Chaque nuit, je suis réveillée par un scooter qui passe devant ma chambre à 4h00. Je sais que c’est un homme qui part à son travail. Je suis allée le voir à son travail pour lui suggérer de changer d’itinéraire (même longueur, sans voisinage). Il refuse.
A la gendarmerie, ils prennent note, et c’est tout. Que puis-je faire d’autre ? Lancer une procédure ? Comment ?
Vous vous interrogez sur les recours qui vous sont offerts dans une situation où vous êtes réveillé chaque nuit, à 4 heures du matin, par un votre voisin qui passe en scooter devant votre domicile pour se rendre à son travail, et alors qu’il aurait possibilité de changer d’itinéraire sans déranger le voisinage.
Les nuisances sonores liées à l’utilisation d’un deux-roues sont un problème récurrent qui participe à la pollution sonore et nuit à la qualité de vie des riverains.
Elles sont définies à l’article R1336-5 du Code de la Santé Publique qui dispose : « aucun bruit particulier ne doit, par sa durée, sa répétition ou son intensité, porter atteinte à la tranquillité du voisinage ou à la santé de l’homme, dans un lieu public ou privé, qu’une personne en soit elle-même à l’origine ou que ce soit par l’intermédiaire d’une personne, d’une chose dont elle a la garde ou d’un animal placé sous sa responsabilité. »
Les nuisances sonores sont donc caractérisées par un bruit particulier qui, par sa durée, sa répétition ou son intensité, trouble votre tranquillité ou votre santé.

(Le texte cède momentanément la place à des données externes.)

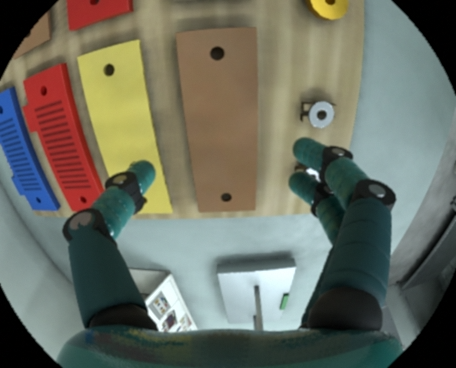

Une fois les tentatives de résolution amiable auprès de l’auteur des nuisances épuisées (notamment, discussion directe, lettre recommandée valant mise en demeure de cesser les nuisances, tentative de conciliation auprès d’un conciliateur de justice), vous pouvez envisager de porter à la connaissance de votre Maire les nuisances sonores dont vous êtes victime, leurs horaires et leur impact sur votre santé.
En effet, chaque Maire dispose de pouvoir de police afin de protéger la tranquillité publique ainsi que prévu à l’article L2212-2, 2°, du Code Général des Collectivités, et notamment « le soin de réprimer les atteintes à la tranquillité publique telles que les rixes et disputes accompagnées d’ameutement dans les rues, le tumulte excité dans les lieux d’assemblée publique, les attroupements, les bruits, les troubles de voisinage, les rassemblements nocturnes qui troublent le repos des habitants et tous actes de nature à compromettre la tranquillité publique ».

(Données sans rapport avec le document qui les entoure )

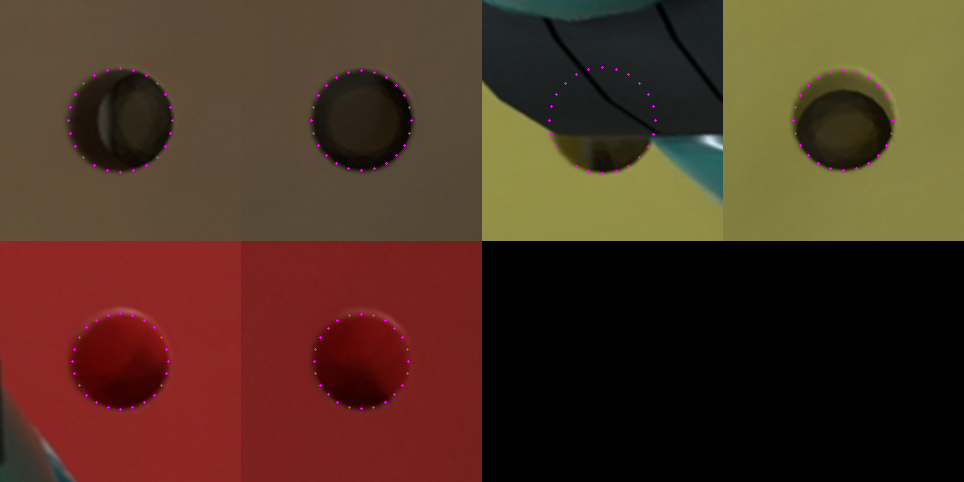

Le Maire peut aussi par des arrêtés municipaux limiter les activités bruyantes et, par la suite, dresser un procès-verbal contraventionnel pour tapage nocturne (amende de troisième classe).
La police municipale joue donc un rôle dans la constatation des infractions, à l’instar des services de police ou de gendarmerie auprès desquels il est également possible de déposer plainte.
Au-delà de la nuisance sonore passible de sanction, la police municipale peut aussi contrôler les équipements pour s’assurer notamment, s’agissant d’un scooter, qu’il ne dépasse pas les limites maximales d’émission sonore en décibels prévues par la législation et sa conformité.
Pour autant, les actions des mairies peuvent parfois rester limitées en raison d’un manque de ressources humaines (effectifs insuffisants) ou d’un manque de moyens matériels (des sonomètres homologués ont un coût important, nécessitent souvent de prolonger les mesures acoustiques sur plusieurs heures et sont difficiles à interpréter).
Une autre voie possible est la saisine du Tribunal judiciaire pour faire sanctionner un trouble anormal de voisinage, tel que prévu à l’article 1253 du Code civil, qui sera apprécié en fonction de son intensité, de sa durée, de sa répétition et du contexte local (zone urbaine, zone rurale, zone de travail ou résidentielle).
Pour caractériser l’existence de troubles anormaux du voisinage, il vous faudra préalablement recueillir des preuves telles que : attestations circonstanciées de témoins, pétitions de voisins, interventions de la police municipale, plainte, main-courante, éléments médicaux sur l’impact des nuisances sur la santé ou constat d’huissier.
Il sera peut-être nécessaire d’aller plus loin et de solliciter l’organisation préalable d’une expertise judiciaire (sur le fondement de l’article 145 du Code de procédure civile) devant la juridiction des référés du Tribunal judiciaire, pour réaliser notamment des mesures acoustiques et vérifier notamment si les dispositions du Code de la Santé Publique encadrant les nuisances sonores sont respectées
Les conclusions de l’expert judiciaire permettront alors de solliciter du Tribunal judiciaire que soit ordonnée la cessation des nuisances et éventuellement la condamnation du responsable à payer des dommages et intérêts afin de réparer les préjudices subis.
Maître Laurence RIBAUT, avocat au Barreau de Tours.